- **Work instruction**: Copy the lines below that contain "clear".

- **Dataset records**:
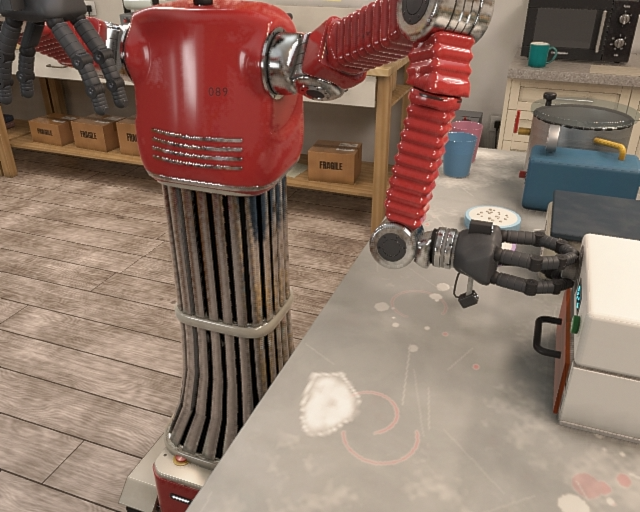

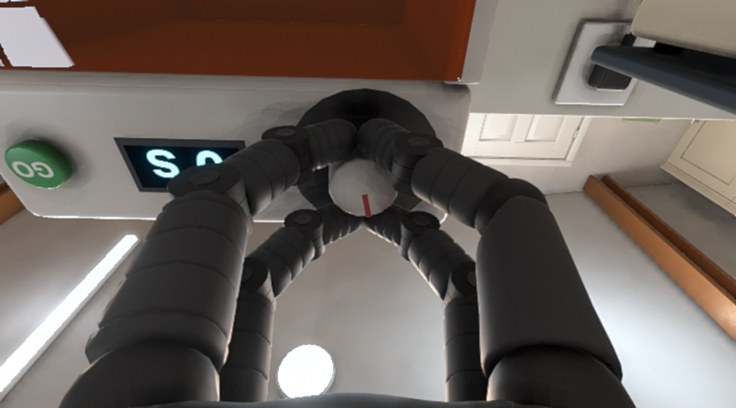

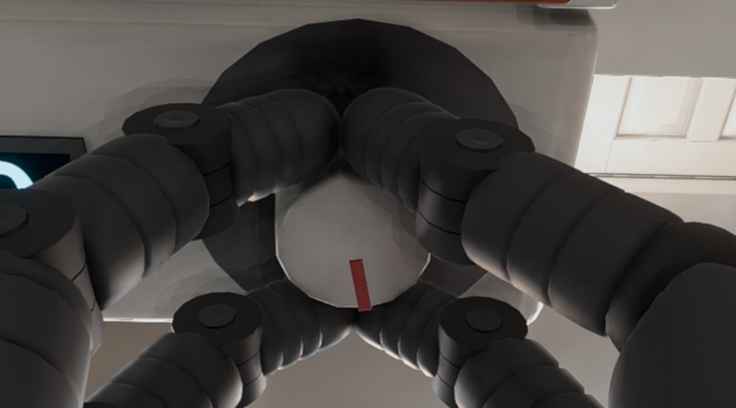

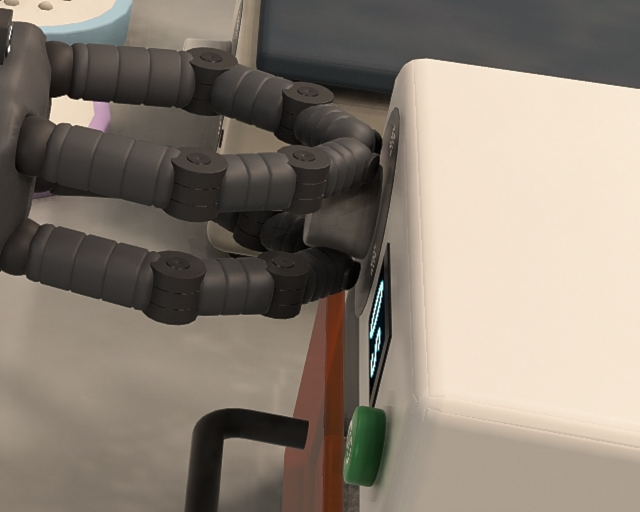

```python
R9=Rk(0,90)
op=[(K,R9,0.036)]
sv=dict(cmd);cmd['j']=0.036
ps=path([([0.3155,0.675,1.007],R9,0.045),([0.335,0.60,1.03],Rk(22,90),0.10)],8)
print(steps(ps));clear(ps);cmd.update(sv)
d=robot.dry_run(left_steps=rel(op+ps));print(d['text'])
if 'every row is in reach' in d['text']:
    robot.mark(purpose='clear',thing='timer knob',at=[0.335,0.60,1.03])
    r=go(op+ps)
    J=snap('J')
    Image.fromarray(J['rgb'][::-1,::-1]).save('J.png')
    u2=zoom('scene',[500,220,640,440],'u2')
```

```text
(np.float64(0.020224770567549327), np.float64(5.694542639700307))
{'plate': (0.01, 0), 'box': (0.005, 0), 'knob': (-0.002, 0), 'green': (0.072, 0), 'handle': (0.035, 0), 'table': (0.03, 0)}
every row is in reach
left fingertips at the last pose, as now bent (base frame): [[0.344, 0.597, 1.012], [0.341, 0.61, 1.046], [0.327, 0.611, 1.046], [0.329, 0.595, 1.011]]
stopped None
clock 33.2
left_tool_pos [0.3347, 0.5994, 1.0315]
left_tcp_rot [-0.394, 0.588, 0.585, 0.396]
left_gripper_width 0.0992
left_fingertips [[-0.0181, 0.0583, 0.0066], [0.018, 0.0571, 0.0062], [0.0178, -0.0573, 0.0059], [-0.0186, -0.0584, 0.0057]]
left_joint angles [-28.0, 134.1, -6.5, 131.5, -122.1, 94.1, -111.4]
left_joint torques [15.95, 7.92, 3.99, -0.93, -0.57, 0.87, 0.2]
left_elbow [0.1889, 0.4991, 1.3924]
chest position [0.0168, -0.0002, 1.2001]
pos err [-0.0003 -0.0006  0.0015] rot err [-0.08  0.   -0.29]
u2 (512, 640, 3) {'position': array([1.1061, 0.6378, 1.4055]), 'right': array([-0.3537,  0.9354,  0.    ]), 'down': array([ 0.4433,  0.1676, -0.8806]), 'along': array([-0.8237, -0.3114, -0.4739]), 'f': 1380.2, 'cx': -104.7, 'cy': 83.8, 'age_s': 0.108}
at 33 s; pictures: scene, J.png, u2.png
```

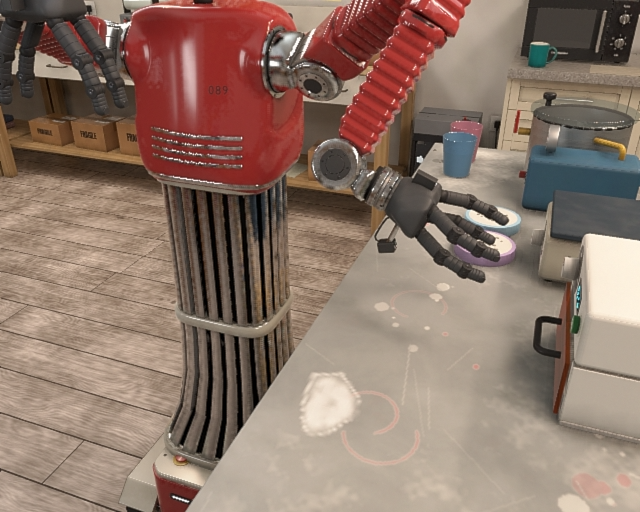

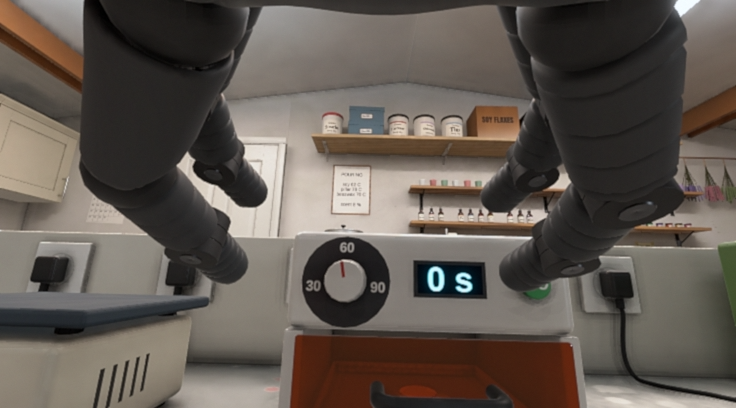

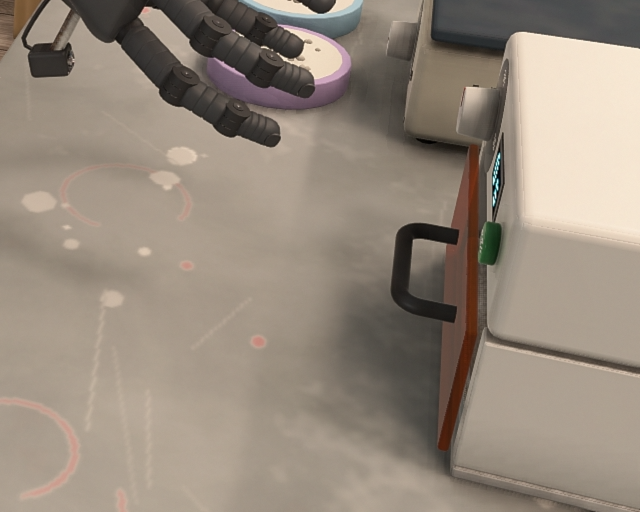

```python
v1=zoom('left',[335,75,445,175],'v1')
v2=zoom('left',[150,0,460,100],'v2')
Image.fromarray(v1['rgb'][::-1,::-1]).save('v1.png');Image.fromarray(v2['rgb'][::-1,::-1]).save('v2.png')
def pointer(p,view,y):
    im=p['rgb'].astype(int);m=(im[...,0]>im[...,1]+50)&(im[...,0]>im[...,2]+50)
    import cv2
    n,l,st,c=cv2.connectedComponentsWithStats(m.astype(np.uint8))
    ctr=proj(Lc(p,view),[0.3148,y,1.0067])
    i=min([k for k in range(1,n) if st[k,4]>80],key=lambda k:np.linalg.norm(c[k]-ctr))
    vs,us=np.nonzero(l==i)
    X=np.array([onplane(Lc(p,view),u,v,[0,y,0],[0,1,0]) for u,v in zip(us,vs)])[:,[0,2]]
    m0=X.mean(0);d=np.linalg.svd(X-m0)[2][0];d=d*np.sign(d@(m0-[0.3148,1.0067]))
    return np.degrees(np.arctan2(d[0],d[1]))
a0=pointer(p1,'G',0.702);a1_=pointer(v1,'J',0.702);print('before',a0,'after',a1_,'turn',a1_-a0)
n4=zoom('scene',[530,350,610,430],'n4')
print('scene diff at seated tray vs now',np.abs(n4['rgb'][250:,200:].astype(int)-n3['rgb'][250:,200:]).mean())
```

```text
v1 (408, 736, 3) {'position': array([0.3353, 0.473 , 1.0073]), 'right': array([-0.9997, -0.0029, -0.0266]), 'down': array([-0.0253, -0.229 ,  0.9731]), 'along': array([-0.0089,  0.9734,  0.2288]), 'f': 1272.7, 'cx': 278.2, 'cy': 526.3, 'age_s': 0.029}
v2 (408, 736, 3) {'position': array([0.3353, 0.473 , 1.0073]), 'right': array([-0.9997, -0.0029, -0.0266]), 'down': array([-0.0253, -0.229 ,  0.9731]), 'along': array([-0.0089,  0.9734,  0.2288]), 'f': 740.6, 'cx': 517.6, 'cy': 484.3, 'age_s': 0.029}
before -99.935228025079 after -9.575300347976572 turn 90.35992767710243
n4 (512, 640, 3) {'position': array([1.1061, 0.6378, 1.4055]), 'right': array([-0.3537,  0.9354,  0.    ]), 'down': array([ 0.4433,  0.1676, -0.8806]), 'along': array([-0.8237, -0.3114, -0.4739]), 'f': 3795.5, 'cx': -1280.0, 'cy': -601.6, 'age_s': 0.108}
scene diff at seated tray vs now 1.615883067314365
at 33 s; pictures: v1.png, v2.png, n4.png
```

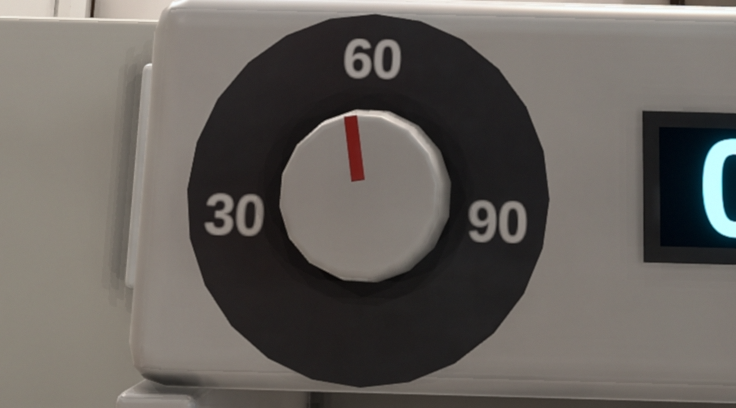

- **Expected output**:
print(steps(ps));clear(ps);cmd.update(sv)
    robot.mark(purpose='clear',thing='timer knob',at=[0.335,0.60,1.03])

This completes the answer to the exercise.